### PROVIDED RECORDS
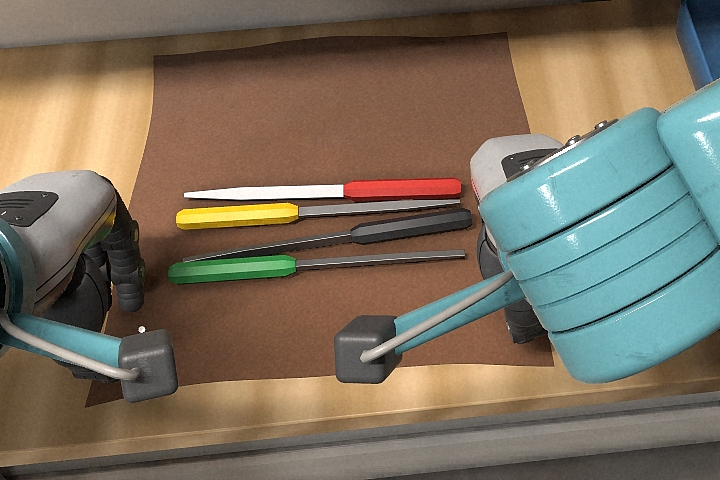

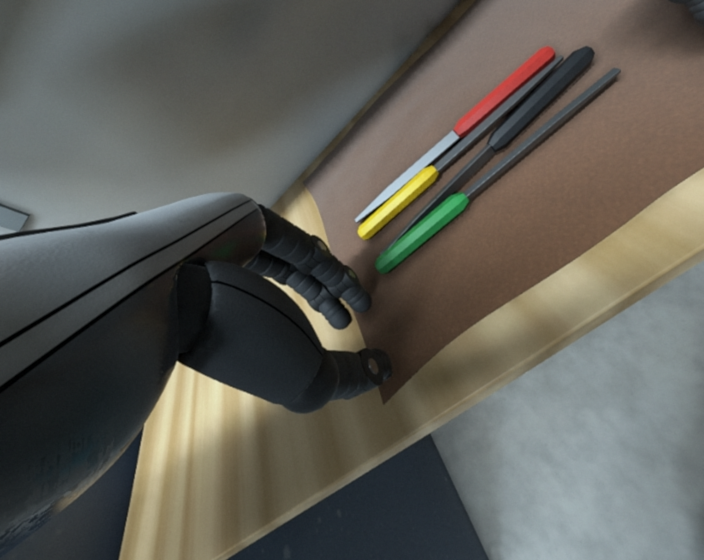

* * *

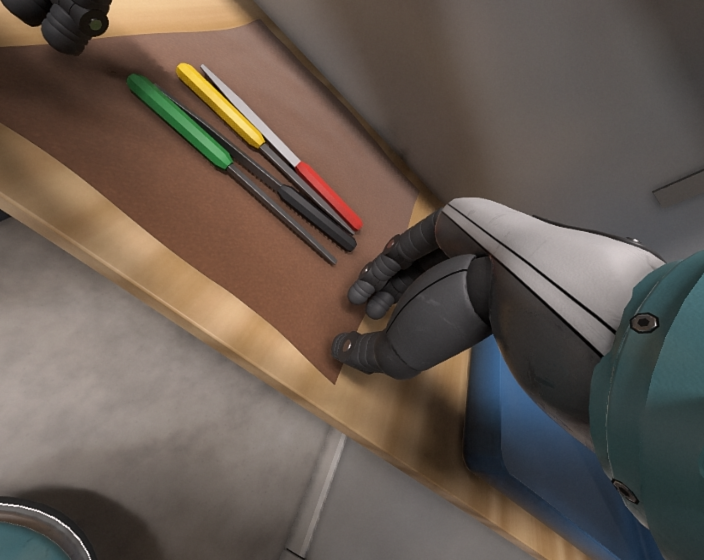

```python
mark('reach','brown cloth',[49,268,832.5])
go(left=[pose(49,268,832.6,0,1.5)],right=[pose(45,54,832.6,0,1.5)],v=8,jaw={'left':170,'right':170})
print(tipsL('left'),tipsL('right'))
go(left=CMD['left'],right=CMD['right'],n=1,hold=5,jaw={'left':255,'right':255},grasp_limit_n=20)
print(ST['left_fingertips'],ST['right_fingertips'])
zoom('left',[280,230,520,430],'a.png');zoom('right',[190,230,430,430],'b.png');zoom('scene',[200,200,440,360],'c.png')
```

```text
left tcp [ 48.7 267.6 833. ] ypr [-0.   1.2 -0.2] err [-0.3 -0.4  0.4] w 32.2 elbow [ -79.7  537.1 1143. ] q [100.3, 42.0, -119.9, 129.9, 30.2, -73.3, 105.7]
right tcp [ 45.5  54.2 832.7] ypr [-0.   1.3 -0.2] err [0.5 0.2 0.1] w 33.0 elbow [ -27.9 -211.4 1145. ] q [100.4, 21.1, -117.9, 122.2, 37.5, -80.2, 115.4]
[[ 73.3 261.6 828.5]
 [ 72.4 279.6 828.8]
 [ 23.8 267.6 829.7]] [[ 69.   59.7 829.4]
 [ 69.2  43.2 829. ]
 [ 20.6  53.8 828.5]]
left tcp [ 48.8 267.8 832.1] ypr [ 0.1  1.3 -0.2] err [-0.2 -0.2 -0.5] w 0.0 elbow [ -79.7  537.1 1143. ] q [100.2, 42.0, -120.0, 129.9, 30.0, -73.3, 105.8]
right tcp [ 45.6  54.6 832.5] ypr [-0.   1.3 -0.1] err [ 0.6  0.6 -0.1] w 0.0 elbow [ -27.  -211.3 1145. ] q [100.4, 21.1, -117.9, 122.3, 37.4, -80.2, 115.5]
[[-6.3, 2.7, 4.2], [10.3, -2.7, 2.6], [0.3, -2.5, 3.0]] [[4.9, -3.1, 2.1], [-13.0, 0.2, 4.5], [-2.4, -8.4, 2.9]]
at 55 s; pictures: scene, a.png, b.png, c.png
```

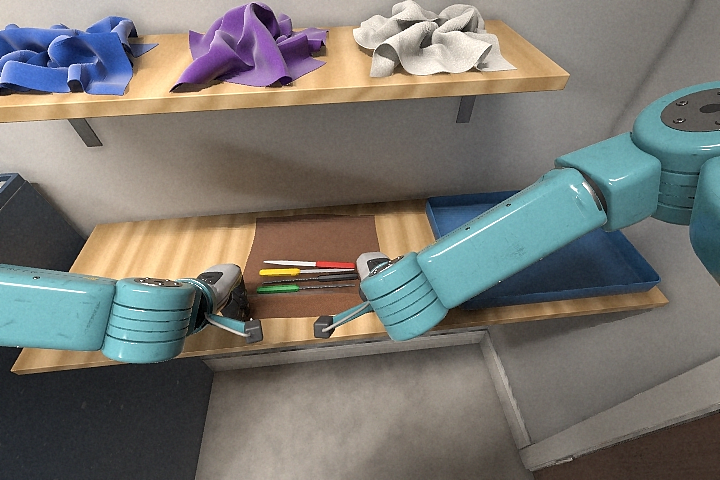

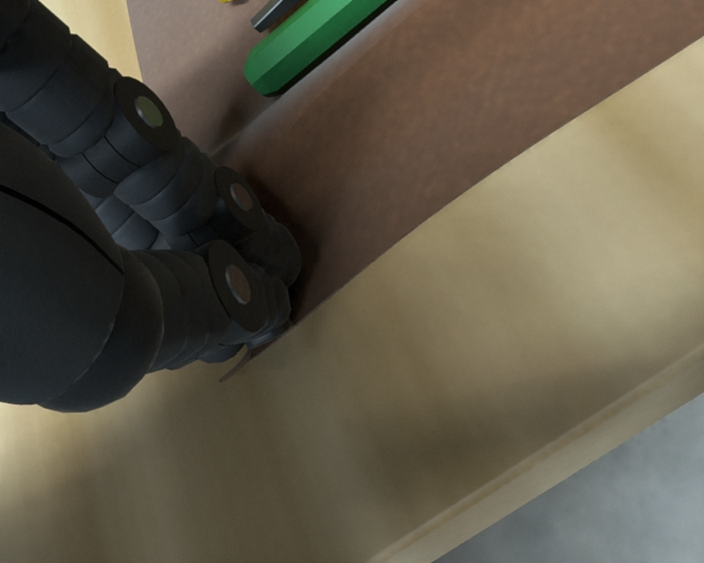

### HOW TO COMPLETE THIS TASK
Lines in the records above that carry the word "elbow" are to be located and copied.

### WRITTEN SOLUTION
left tcp [ 48.7 267.6 833. ] ypr [-0.   1.2 -0.2] err [-0.3 -0.4  0.4] w 32.2 elbow [ -79.7  537.1 1143. ] q [100.3, 42.0, -119.9, 129.9, 30.2, -73.3, 105.7]
right tcp [ 45.5  54.2 832.7] ypr [-0.   1.3 -0.2] err [0.5 0.2 0.1] w 33.0 elbow [ -27.9 -211.4 1145. ] q [100.4, 21.1, -117.9, 122.2, 37.5, -80.2, 115.4]
left tcp [ 48.8 267.8 832.1] ypr [ 0.1  1.3 -0.2] err [-0.2 -0.2 -0.5] w 0.0 elbow [ -79.7  537.1 1143. ] q [100.2, 42.0, -120.0, 129.9, 30.0, -73.3, 105.8]
right tcp [ 45.6  54.6 832.5] ypr [-0.   1.3 -0.1] err [ 0.6  0.6 -0.1] w 0.0 elbow [ -27.  -211.3 1145. ] q [100.4, 21.1, -117.9, 122.3, 37.4, -80.2, 115.5]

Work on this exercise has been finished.